On the ETF front, the iShares Gold Trust ETF (IAU) remains in good shape technically based on the rules of my trading discipline. IAU remains above both its 15-day and 50-day moving averages - the latter trendline being the one most commonly watched by retail traders and institutional investors alike. This confirms that IAU's intermediate-term (3-9 month) rising trend is still technically intact.

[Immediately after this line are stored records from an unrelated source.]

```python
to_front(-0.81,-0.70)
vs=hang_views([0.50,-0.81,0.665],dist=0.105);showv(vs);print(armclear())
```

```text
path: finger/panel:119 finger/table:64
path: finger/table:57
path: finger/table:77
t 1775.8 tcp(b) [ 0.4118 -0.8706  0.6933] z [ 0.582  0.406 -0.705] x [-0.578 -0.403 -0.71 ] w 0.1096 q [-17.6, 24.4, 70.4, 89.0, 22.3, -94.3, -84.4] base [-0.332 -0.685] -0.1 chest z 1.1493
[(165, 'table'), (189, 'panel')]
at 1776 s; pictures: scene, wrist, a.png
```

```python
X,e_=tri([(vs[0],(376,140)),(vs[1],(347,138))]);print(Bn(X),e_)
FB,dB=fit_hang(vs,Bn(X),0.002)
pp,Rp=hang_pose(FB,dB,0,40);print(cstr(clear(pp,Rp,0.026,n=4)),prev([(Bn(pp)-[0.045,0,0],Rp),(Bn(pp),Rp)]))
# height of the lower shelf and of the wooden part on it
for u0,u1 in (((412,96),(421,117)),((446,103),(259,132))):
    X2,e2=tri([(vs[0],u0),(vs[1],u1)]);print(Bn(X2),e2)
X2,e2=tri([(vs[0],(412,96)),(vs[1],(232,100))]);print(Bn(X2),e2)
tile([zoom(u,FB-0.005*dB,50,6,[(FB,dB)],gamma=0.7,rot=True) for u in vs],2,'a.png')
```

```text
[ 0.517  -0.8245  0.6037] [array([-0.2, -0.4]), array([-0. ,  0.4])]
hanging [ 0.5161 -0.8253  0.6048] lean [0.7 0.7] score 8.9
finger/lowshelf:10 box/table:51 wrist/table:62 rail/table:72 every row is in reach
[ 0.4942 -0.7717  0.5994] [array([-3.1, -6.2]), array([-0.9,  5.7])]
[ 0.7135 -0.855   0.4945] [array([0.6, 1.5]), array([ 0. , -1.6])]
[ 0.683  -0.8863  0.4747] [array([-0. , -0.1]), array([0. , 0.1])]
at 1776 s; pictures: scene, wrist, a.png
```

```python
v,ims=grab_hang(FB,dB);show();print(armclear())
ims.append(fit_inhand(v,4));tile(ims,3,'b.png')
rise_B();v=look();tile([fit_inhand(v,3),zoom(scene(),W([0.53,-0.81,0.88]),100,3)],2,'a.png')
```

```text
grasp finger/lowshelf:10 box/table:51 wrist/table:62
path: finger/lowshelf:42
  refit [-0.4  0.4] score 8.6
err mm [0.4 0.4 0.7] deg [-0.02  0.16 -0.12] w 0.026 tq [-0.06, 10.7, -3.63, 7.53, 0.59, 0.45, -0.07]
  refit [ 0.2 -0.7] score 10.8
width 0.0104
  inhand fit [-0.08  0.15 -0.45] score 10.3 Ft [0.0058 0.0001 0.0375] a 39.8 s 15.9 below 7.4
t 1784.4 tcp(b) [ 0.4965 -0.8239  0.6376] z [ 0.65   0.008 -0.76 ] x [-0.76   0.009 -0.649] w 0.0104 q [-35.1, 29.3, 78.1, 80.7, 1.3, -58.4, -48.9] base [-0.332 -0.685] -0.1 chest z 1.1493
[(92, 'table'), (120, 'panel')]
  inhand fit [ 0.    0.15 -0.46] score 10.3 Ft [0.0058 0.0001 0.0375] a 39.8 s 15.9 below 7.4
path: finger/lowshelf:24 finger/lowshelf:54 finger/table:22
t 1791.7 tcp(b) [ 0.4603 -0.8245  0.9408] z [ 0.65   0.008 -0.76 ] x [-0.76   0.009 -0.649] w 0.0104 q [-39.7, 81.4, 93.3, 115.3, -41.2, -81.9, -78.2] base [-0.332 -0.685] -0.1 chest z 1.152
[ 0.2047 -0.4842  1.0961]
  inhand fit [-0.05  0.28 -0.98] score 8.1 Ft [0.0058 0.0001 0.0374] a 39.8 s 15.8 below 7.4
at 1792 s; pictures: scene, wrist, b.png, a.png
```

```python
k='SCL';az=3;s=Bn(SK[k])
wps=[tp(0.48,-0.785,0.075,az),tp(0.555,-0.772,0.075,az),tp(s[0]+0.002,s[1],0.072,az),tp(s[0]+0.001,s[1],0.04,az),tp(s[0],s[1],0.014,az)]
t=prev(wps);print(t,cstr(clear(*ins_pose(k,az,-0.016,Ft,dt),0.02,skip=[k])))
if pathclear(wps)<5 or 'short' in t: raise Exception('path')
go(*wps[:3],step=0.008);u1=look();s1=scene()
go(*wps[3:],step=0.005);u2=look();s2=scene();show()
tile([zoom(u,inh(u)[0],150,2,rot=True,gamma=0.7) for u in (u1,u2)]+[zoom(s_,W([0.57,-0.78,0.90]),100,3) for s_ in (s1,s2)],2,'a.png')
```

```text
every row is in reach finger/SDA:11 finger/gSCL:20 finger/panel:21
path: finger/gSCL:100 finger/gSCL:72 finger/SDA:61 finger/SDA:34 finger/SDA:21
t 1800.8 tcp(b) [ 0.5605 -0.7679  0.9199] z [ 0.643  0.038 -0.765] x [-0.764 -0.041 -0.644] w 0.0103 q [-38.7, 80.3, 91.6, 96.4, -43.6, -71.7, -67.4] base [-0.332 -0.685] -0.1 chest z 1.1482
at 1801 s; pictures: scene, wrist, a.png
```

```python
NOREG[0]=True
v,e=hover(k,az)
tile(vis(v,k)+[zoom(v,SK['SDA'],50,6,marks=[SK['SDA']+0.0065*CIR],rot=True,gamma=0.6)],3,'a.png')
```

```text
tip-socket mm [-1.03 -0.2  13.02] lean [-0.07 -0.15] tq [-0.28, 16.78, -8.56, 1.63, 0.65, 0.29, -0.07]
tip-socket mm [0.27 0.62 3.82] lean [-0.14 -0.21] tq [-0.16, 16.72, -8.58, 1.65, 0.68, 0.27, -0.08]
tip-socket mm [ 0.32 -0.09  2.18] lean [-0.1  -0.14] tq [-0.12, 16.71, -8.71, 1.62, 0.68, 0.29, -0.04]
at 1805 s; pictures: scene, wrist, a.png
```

Strategically, my buy signal for IAU since October will remain intact as long as the ETF's price remains above the $12.35 level on an intraday basis. In the event that this level is violated in the coming days, I'll advocate a return to cash for short-term ETF traders based on the conservative rules of my trading discipline. For now, though, a bullish stance on gold is still warranted.

iShares Gold Trust

Source: BigCharts

Sooner or later, higher gold prices will do what they've always done historically, namely increase the greed factor of hedge fund managers and retail traders. We've not yet arrived at that point, but a reasonable guess would be that once the gold price overshoots its 2018 high at about the $1,400 level (below), we'll see a substantial increase in bullish news and commentaries which tout gold investment and trading for the sake of short-term capital gains. In other words, the momentum-chasing crowd will join the fray once gold has achieved a new multi-year high. Until then, however, I expect the market's psychological profile will remain subdued as mostly informed professional-type investors dominate the field. At any rate, I don't expect to see the end of gold's intermediate-term rising trend until we first see a conspicuous increase in price volatility. Gold's current volatility is still quite low by historical standards, which favors a continuation of rising prices.

Gold

Source: BigCharts

The gradual strengthening of gold's technical and fundamental position is a testimony to the unique combination of factors facing the world's investors in 2019. I expect that rising levels of fear over global trade and the eurozone economy will continue to support gold's recovery despite a stronger dollar. The lack of effervescence in the market is also an encouraging sign, for it shows that there is no "bubble" mentality among gold investors as yet. Indeed, gold's psychological profile suggests that only the strongest of hands - including central banks - control the trend right now. As such, individual investors are justified in maintaining a bullish bias on the yellow metal.

Disclosure: I am/we are long IAU. I wrote this article myself, and it expresses my own opinions. I am not receiving compensation for it (other than from Seeking Alpha). I have no business relationship with any company whose stock is mentioned in this article.